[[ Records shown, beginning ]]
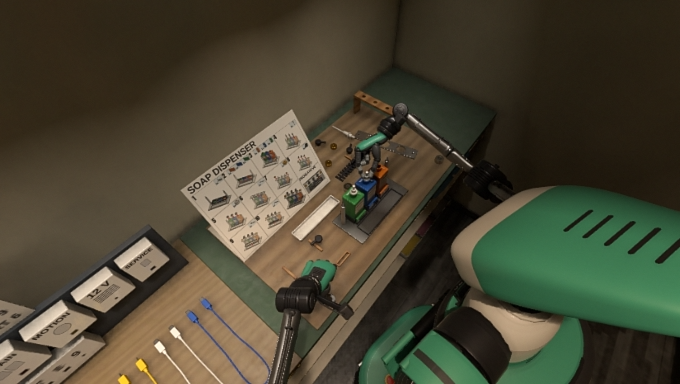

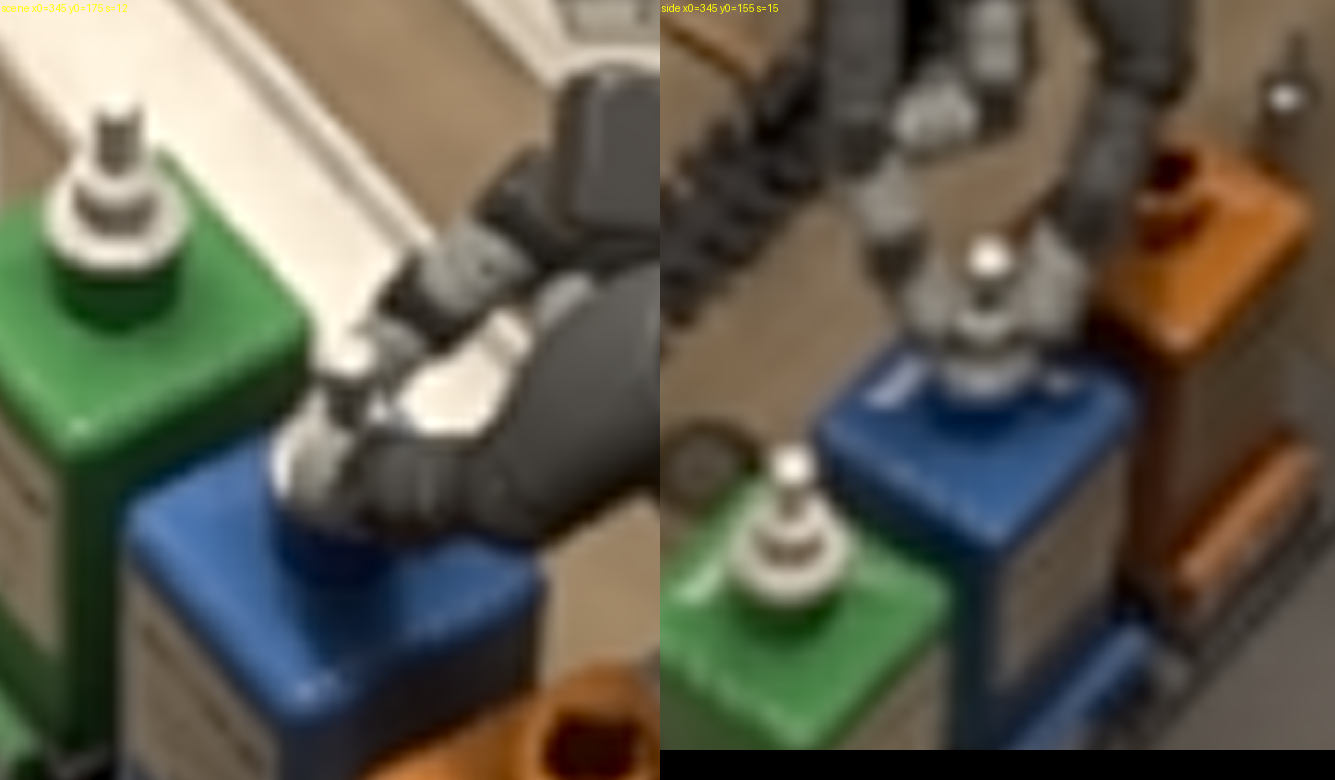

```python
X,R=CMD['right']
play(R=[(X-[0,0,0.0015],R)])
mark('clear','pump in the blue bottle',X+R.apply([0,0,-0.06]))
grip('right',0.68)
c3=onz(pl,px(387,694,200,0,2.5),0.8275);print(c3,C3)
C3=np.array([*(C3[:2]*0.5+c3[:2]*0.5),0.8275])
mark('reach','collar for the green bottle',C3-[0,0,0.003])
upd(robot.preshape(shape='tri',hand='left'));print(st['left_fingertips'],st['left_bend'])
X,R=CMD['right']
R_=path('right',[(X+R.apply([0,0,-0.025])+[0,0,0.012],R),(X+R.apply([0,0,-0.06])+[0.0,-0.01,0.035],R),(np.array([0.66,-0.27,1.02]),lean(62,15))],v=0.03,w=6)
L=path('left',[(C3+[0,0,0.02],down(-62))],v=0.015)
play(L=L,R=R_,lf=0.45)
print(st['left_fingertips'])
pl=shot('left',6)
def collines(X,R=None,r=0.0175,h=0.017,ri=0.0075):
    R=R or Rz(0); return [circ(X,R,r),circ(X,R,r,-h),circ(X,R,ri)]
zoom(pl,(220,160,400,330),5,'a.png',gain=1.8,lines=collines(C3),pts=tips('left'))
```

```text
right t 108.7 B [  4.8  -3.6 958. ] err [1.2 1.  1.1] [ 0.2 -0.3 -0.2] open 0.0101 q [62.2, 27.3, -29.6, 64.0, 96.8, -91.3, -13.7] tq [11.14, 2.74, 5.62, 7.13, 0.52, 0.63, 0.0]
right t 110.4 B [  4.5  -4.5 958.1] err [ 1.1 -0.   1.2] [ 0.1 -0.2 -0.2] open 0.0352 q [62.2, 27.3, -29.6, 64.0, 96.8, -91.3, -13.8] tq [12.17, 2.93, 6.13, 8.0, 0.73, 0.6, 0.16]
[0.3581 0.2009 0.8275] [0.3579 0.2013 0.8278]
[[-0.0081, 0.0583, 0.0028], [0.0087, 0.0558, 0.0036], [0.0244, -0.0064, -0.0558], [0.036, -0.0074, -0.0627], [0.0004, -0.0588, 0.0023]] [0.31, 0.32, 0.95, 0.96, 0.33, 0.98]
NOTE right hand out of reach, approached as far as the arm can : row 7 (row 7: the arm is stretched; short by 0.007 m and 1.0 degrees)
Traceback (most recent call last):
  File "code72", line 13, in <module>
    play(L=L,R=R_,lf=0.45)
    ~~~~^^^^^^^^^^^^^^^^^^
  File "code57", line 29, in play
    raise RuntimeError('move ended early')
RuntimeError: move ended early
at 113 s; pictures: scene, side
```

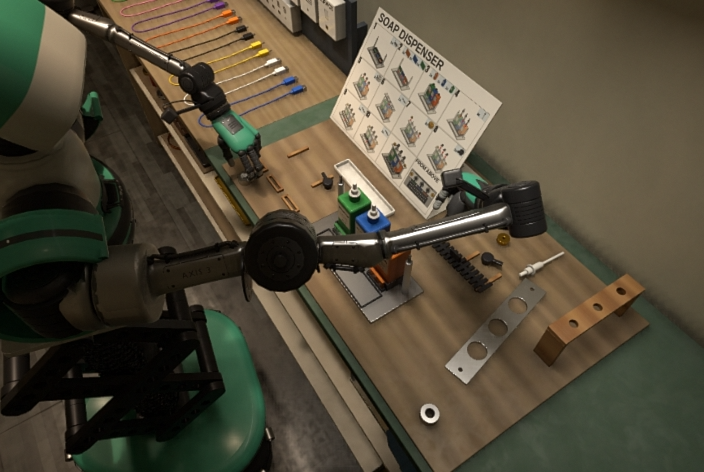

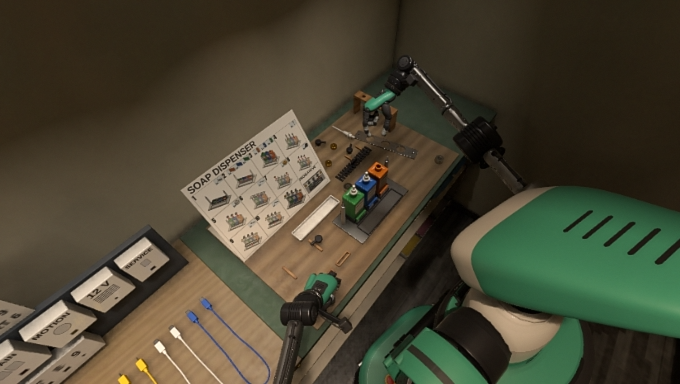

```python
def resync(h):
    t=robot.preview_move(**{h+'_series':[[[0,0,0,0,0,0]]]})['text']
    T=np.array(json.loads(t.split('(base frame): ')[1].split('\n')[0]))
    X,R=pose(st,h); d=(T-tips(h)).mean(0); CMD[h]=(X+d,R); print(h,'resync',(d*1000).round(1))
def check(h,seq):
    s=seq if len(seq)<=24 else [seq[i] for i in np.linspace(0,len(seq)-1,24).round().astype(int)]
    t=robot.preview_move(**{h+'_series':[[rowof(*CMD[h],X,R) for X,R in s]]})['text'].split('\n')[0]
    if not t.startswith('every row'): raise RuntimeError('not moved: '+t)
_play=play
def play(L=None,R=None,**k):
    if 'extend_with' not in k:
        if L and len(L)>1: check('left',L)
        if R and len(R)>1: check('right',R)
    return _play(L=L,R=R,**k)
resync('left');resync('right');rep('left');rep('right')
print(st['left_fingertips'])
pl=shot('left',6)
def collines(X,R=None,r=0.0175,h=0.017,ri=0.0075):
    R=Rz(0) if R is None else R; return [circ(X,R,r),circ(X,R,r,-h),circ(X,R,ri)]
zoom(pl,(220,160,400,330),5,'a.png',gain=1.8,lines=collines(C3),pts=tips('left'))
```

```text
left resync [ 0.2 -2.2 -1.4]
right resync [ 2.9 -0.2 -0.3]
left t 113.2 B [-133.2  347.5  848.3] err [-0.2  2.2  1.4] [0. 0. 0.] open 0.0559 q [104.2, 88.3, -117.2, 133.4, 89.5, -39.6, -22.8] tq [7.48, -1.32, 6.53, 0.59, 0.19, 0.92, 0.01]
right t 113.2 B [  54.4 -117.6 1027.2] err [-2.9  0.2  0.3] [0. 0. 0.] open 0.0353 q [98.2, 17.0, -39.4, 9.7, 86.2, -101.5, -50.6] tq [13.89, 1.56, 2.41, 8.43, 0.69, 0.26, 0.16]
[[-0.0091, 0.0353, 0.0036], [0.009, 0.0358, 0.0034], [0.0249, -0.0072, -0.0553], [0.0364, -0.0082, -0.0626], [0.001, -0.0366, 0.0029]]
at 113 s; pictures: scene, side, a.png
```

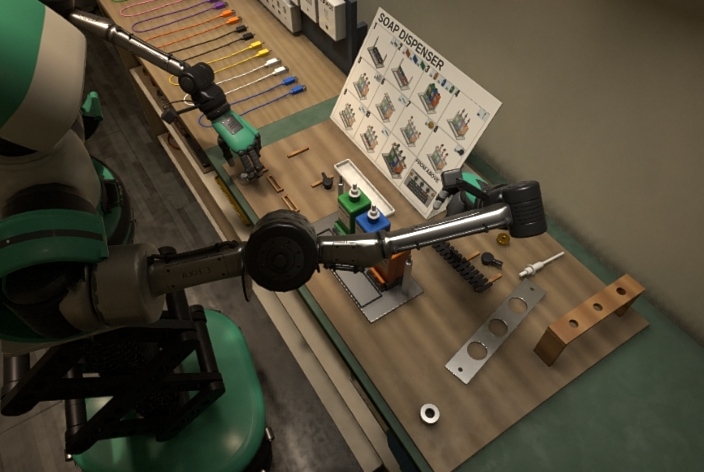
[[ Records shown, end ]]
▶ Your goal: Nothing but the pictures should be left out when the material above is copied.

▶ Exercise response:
```python
X,R=CMD['right']
play(R=[(X-[0,0,0.0015],R)])
mark('clear','pump in the blue bottle',X+R.apply([0,0,-0.06]))
grip('right',0.68)
c3=onz(pl,px(387,694,200,0,2.5),0.8275);print(c3,C3)
C3=np.array([*(C3[:2]*0.5+c3[:2]*0.5),0.8275])
mark('reach','collar for the green bottle',C3-[0,0,0.003])
upd(robot.preshape(shape='tri',hand='left'));print(st['left_fingertips'],st['left_bend'])
X,R=CMD['right']
R_=path('right',[(X+R.apply([0,0,-0.025])+[0,0,0.012],R),(X+R.apply([0,0,-0.06])+[0.0,-0.01,0.035],R),(np.array([0.66,-0.27,1.02]),lean(62,15))],v=0.03,w=6)
L=path('left',[(C3+[0,0,0.02],down(-62))],v=0.015)
play(L=L,R=R_,lf=0.45)
print(st['left_fingertips'])
pl=shot('left',6)
def collines(X,R=None,r=0.0175,h=0.017,ri=0.0075):
    R=R or Rz(0); return [circ(X,R,r),circ(X,R,r,-h),circ(X,R,ri)]
zoom(pl,(220,160,400,330),5,'a.png',gain=1.8,lines=collines(C3),pts=tips('left'))
```

```text
right t 108.7 B [  4.8  -3.6 958. ] err [1.2 1.  1.1] [ 0.2 -0.3 -0.2] open 0.0101 q [62.2, 27.3, -29.6, 64.0, 96.8, -91.3, -13.7] tq [11.14, 2.74, 5.62, 7.13, 0.52, 0.63, 0.0]
right t 110.4 B [  4.5  -4.5 958.1] err [ 1.1 -0.   1.2] [ 0.1 -0.2 -0.2] open 0.0352 q [62.2, 27.3, -29.6, 64.0, 96.8, -91.3, -13.8] tq [12.17, 2.93, 6.13, 8.0, 0.73, 0.6, 0.16]
[0.3581 0.2009 0.8275] [0.3579 0.2013 0.8278]
[[-0.0081, 0.0583, 0.0028], [0.0087, 0.0558, 0.0036], [0.0244, -0.0064, -0.0558], [0.036, -0.0074, -0.0627], [0.0004, -0.0588, 0.0023]] [0.31, 0.32, 0.95, 0.96, 0.33, 0.98]
NOTE right hand out of reach, approached as far as the arm can : row 7 (row 7: the arm is stretched; short by 0.007 m and 1.0 degrees)
Traceback (most recent call last):
  File "code72", line 13, in <module>
    play(L=L,R=R_,lf=0.45)
    ~~~~^^^^^^^^^^^^^^^^^^
  File "code57", line 29, in play
    raise RuntimeError('move ended early')
RuntimeError: move ended early
at 113 s; pictures: scene, side
```



```python
def resync(h):
    t=robot.preview_move(**{h+'_series':[[[0,0,0,0,0,0]]]})['text']
    T=np.array(json.loads(t.split('(base frame): ')[1].split('\n')[0]))
    X,R=pose(st,h); d=(T-tips(h)).mean(0); CMD[h]=(X+d,R); print(h,'resync',(d*1000).round(1))
def check(h,seq):
    s=seq if len(seq)<=24 else [seq[i] for i in np.linspace(0,len(seq)-1,24).round().astype(int)]
    t=robot.preview_move(**{h+'_series':[[rowof(*CMD[h],X,R) for X,R in s]]})['text'].split('\n')[0]
    if not t.startswith('every row'): raise RuntimeError('not moved: '+t)
_play=play
def play(L=None,R=None,**k):
    if 'extend_with' not in k:
        if L and len(L)>1: check('left',L)
        if R and len(R)>1: check('right',R)
    return _play(L=L,R=R,**k)
resync('left');resync('right');rep('left');rep('right')
print(st['left_fingertips'])
pl=shot('left',6)
def collines(X,R=None,r=0.0175,h=0.017,ri=0.0075):
    R=Rz(0) if R is None else R; return [circ(X,R,r),circ(X,R,r,-h),circ(X,R,ri)]
zoom(pl,(220,160,400,330),5,'a.png',gain=1.8,lines=collines(C3),pts=tips('left'))
```

```text
left resync [ 0.2 -2.2 -1.4]
right resync [ 2.9 -0.2 -0.3]
left t 113.2 B [-133.2  347.5  848.3] err [-0.2  2.2  1.4] [0. 0. 0.] open 0.0559 q [104.2, 88.3, -117.2, 133.4, 89.5, -39.6, -22.8] tq [7.48, -1.32, 6.53, 0.59, 0.19, 0.92, 0.01]
right t 113.2 B [  54.4 -117.6 1027.2] err [-2.9  0.2  0.3] [0. 0. 0.] open 0.0353 q [98.2, 17.0, -39.4, 9.7, 86.2, -101.5, -50.6] tq [13.89, 1.56, 2.41, 8.43, 0.69, 0.26, 0.16]
[[-0.0091, 0.0353, 0.0036], [0.009, 0.0358, 0.0034], [0.0249, -0.0072, -0.0553], [0.0364, -0.0082, -0.0626], [0.001, -0.0366, 0.0029]]
at 113 s; pictures: scene, side, a.png
```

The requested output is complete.